Wielokrotnie nagradzany reportażysta Matti Friedman bierze na warsztat historię „Sekcji Arabskiej” – grupy agentów specjalnych działających na Bliskim Wchodzie tuż przed powstaniem państwa Izrael. Grupy, która dała początek Mosadowi, czyli jednej z najpotężniejszych agencji wywiadowczych na świecie.
Friedman, opisuje losy czterech młodych szpiegów, którzy spędzili dwa lata w Bejrucie, prowadząc uliczny kiosk i wysyłając informacje wywiadowcze do Izraela przez radio zaszyte w sznurze do wieszania bielizny.
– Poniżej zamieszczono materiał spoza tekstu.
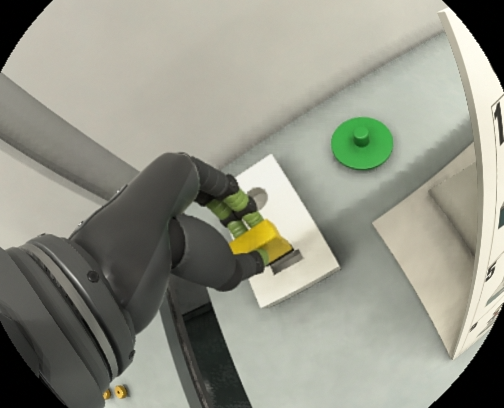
Poszukuje odpowiedzi na pytanie, co jest kluczem tożsamości narodowej. Czy jest nim język, najbliższe otoczenie, obchodzone święta, drużyna, której kibicujesz? Jeżeli przez większość życia mieszkasz w Jemenie, Syrii czy Palestynie, mówisz po arabsku, jesz arabskie potrawy i nikt nie wie, że nosisz nazwisko Cohen czy Szoszan, to kim jesteś? Oprócz tego, że żołnierzem kraju, którego jeszcze nie zdążyłeś poznać?
„Szpiegów bez kraju” czyta się jak trzymającą w napięciu powieść szpiegowską. Zdrada, blef, splątanie prawdy i mistyfikacji do punktu, w którym nie sposób odróżnić jedno od drugiego, są tu na porządku dziennym. To też fascynujące spojrzenie na skomplikowaną historię Bliskiego Wschodu i państwa Izrael.